Fuller’s talk raised a couple of interesting themes for me.  First was the idea that “humanity” is an artificial construct.  He provided a history of the concept from ancient to medieval to modern times, noting that it is difficult to define what it is to be human.  Neil Badmington in his introduction to his book Posthumanism (2000) suggests that what makes us human is the capacity for rational thought…but will that definition need redefining as AI improves?

The second idea I pulled from Fuller’s talk was how many are reconceptualizing themselves in cyberspace – developing a second self.  This resonated with me.  Do I have a different “humanness” as bwatwood in Twitter or this blog or Facebook than I do as Britt Watwood in person?  Perhaps I do.  Is this a good thing or a bad thing?  Is my physical being enhanced or damaged by my virtual being…and would the answer to that question differ based on colleagues or my wife?

We read two articles on humanness and education.  Steve Kolowich in Inside Higher Education discussed “The Human Element.”  While noting the growing body of research about the effectiveness of elearning, he suggested that the issue of poor retention has much to do with the lack of human touch.  He noted a move by Douglas Hersh to move his college away from Blackboard towards Moodle, so that they could more easily incorporate video and audio components into their online courses.  Hersh suggests that engagement and audio-visual connections go hand-in-hand.  Increasing social presence through visuals could increase engagement, comfort, trust and ultimately retention in online studies.  Hersh’s 2009 dissertation studied the satisfaction and completion rates of a sample of 145 students in his “presence”-oriented learning environment compared to a similar sample taking their courses through a “traditional” LMS. He noted that “students feel more satisfied in their online courses when they feel engaged through human presence design”.

(Talk about human presence…as I type this, I am waiting for the noon Google Hangout session with our five professors….)

That said, I agree with Reggie Smith of the United States Distance Learning Association, who noted that adding flash did not guarantee results – it is the meaningful engagement of both the faculty and students that made the difference.

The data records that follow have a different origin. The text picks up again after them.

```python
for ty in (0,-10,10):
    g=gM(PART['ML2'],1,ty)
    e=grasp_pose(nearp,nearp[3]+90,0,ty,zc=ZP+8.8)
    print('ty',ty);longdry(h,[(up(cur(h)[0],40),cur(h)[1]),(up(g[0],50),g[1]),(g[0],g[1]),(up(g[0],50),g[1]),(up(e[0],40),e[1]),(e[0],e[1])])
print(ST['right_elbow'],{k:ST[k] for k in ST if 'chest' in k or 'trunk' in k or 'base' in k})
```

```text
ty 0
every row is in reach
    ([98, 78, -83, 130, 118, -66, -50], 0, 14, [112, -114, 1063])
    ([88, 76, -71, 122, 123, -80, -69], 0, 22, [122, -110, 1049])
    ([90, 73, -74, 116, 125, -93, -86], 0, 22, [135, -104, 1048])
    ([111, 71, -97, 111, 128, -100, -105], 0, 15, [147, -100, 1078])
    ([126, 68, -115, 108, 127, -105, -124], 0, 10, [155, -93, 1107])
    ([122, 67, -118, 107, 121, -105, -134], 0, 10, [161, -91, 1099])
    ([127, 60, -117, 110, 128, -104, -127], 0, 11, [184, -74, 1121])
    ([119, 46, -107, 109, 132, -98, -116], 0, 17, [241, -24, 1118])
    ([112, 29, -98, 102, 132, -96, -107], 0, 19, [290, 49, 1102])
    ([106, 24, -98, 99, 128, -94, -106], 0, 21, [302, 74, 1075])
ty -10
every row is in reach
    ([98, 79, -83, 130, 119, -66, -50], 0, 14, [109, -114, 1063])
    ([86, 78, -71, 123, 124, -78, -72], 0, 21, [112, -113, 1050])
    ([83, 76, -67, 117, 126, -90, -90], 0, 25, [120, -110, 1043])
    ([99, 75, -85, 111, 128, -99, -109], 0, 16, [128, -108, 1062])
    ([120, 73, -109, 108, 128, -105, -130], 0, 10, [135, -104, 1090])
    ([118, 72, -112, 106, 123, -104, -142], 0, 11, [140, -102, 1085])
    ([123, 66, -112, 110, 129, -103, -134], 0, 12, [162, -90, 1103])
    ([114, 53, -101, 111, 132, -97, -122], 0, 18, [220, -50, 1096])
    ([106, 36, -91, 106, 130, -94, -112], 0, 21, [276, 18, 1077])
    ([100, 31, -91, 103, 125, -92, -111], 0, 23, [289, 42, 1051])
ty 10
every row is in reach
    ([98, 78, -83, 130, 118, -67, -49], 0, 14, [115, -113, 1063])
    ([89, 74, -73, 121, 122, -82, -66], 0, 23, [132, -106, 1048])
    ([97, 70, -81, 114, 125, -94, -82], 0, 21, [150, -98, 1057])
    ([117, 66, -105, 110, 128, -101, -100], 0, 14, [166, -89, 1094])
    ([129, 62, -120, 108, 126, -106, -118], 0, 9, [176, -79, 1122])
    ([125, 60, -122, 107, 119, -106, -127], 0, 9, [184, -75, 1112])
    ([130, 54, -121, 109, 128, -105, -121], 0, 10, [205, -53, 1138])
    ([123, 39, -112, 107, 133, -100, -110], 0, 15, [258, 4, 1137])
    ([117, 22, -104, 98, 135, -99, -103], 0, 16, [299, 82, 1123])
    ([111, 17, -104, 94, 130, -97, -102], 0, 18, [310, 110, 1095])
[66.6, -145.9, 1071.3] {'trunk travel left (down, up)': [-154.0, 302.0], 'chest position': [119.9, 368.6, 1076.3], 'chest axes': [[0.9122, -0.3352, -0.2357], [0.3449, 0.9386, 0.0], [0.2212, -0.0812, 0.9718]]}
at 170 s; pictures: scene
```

The other article was Lowell Monke’s “The Human Touch.”  Monke discussed the issues with having an uncritical faith in technology.  He focused on K-12, but suggested that exposing kids to computers early was similar to exposing them to church and Fourth of July parades – rituals to initiate them into a culture.  What I took from his article was that filling schools with technology did not address society’s problems as much as getting teachers and kids to use technology with a human purpose.

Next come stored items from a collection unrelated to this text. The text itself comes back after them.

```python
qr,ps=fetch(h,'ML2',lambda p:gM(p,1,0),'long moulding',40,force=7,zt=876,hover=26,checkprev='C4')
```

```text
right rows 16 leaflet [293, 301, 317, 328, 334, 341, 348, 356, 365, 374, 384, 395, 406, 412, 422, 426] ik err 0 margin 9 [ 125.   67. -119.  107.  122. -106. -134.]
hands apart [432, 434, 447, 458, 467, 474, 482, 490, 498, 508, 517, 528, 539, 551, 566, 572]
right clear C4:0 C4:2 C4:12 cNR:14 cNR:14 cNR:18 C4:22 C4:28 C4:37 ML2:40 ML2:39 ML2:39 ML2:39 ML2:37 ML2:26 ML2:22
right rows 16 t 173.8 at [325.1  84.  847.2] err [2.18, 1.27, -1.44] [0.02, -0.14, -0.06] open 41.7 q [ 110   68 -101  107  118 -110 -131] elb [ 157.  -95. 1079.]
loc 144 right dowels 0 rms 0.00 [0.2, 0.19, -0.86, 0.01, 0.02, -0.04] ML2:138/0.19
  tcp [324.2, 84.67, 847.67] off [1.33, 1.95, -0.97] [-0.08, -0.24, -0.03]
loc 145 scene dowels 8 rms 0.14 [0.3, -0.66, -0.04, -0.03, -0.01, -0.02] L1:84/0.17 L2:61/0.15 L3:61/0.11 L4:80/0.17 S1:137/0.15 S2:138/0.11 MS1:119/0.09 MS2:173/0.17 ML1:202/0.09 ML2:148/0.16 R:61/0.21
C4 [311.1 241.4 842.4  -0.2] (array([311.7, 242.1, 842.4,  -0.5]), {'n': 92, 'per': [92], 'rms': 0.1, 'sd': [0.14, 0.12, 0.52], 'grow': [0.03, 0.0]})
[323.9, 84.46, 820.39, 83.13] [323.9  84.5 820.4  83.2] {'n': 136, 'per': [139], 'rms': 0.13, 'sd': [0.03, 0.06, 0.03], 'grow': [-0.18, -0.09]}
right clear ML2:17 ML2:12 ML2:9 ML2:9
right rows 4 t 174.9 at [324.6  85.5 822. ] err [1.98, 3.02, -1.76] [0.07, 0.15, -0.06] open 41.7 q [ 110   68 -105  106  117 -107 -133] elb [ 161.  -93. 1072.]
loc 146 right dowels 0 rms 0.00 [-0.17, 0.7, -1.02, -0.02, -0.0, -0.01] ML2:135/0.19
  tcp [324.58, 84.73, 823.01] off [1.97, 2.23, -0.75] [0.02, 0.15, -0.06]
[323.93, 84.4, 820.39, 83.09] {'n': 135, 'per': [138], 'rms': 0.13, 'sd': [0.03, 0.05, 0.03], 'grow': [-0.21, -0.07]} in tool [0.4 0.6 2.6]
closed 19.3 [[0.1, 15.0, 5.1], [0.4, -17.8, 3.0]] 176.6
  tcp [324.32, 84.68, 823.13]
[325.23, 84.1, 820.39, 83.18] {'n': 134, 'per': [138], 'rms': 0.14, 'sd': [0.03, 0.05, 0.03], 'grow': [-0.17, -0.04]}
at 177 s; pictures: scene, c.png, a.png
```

Which leads me back to the graduate class that Jeff Nugent, David McLeod and I are teaching this Spring.  Our 25 students are reflecting about the use of digital media in teaching each week – check out our class portal and please engage with our students!  I was struck how some of the posts and comments this week connected with this theme of humanness.

For instance, Laura in her blog post “A Rainbow Connection” noted that she was exploring “networked thinking and its role in the evolution of humanity.”  In the comments, Megan notes “I want to know the people I am “engaging” with.” Laura replies with ” Well, if we are to embark into online education, it’s not about replicating face-to-face but rather reproducing the magic of face-to-face.”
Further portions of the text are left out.